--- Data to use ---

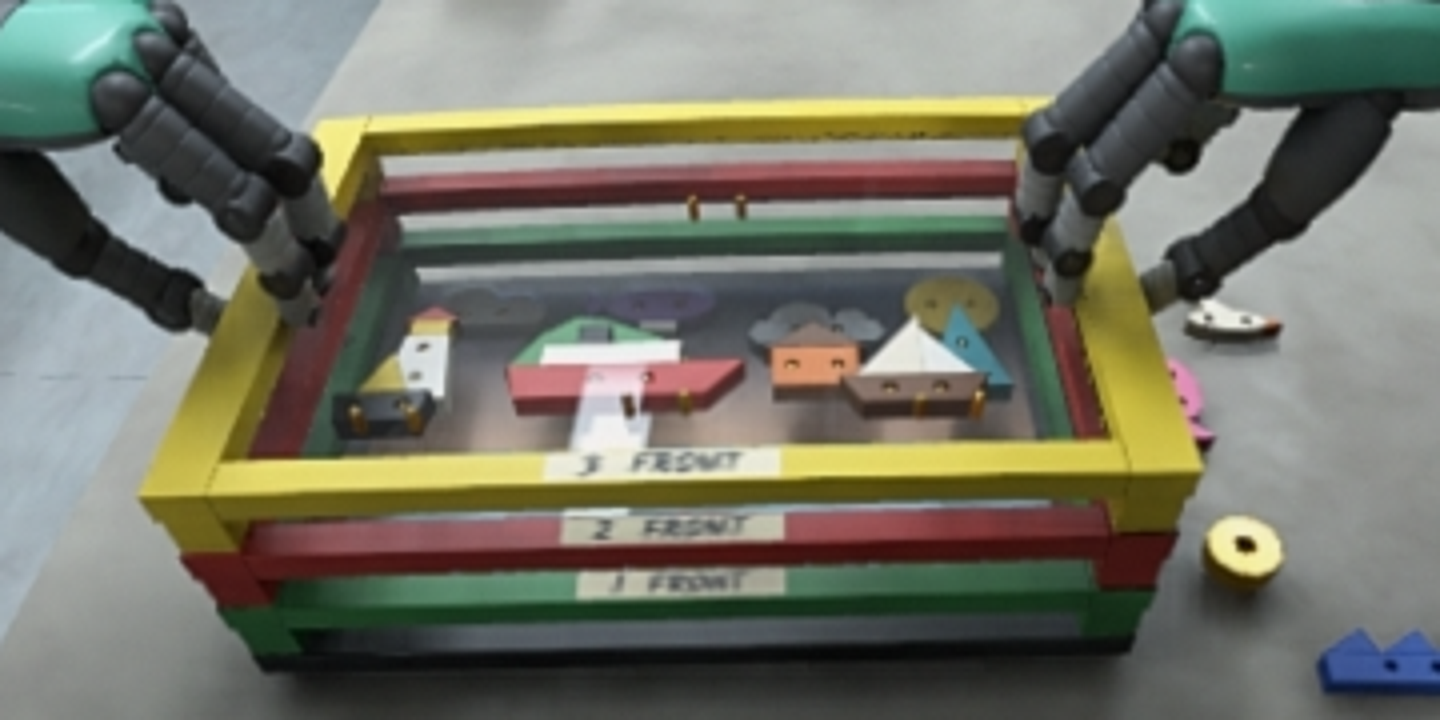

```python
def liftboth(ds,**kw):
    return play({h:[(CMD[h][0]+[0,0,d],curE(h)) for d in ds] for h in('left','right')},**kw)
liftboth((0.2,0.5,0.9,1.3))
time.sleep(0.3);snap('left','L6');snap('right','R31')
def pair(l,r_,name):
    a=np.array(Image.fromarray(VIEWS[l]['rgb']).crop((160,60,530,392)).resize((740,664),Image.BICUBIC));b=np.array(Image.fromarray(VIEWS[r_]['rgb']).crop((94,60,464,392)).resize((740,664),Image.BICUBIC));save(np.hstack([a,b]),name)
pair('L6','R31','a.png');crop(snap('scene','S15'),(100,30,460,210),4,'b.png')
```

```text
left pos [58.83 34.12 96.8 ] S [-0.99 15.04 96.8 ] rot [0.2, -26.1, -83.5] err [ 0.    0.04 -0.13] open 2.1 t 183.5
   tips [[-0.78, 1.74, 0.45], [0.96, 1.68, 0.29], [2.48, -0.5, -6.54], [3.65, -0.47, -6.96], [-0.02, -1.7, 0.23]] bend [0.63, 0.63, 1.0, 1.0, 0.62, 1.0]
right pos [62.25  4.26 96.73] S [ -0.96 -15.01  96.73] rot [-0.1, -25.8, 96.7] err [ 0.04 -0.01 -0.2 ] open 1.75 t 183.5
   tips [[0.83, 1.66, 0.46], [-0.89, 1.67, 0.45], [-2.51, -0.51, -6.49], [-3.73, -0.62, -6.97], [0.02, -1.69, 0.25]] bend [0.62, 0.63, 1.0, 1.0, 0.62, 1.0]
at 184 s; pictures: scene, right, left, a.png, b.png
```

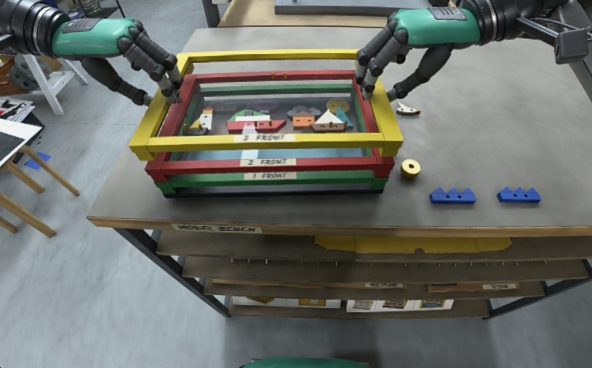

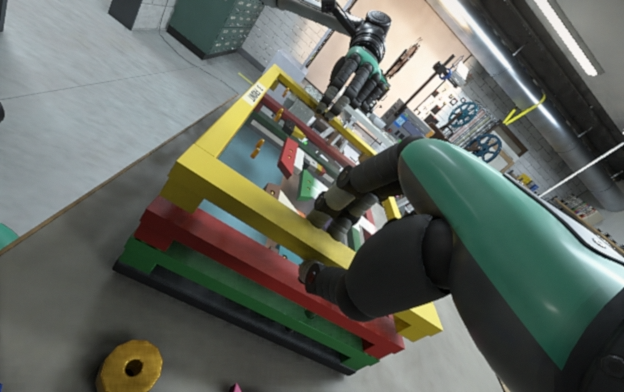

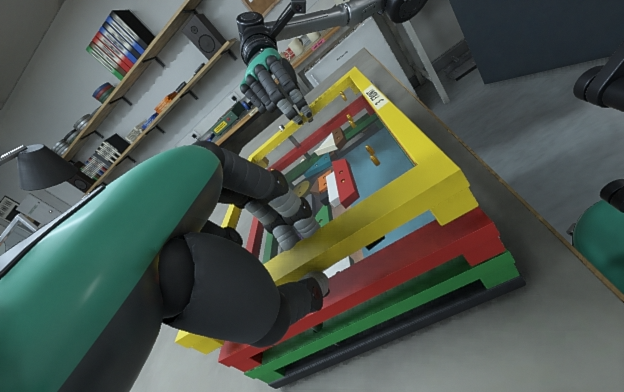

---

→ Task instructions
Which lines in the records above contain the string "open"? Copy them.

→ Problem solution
left pos [58.83 34.12 96.8 ] S [-0.99 15.04 96.8 ] rot [0.2, -26.1, -83.5] err [ 0.    0.04 -0.13] open 2.1 t 183.5
right pos [62.25  4.26 96.73] S [ -0.96 -15.01  96.73] rot [-0.1, -25.8, 96.7] err [ 0.04 -0.01 -0.2 ] open 1.75 t 183.5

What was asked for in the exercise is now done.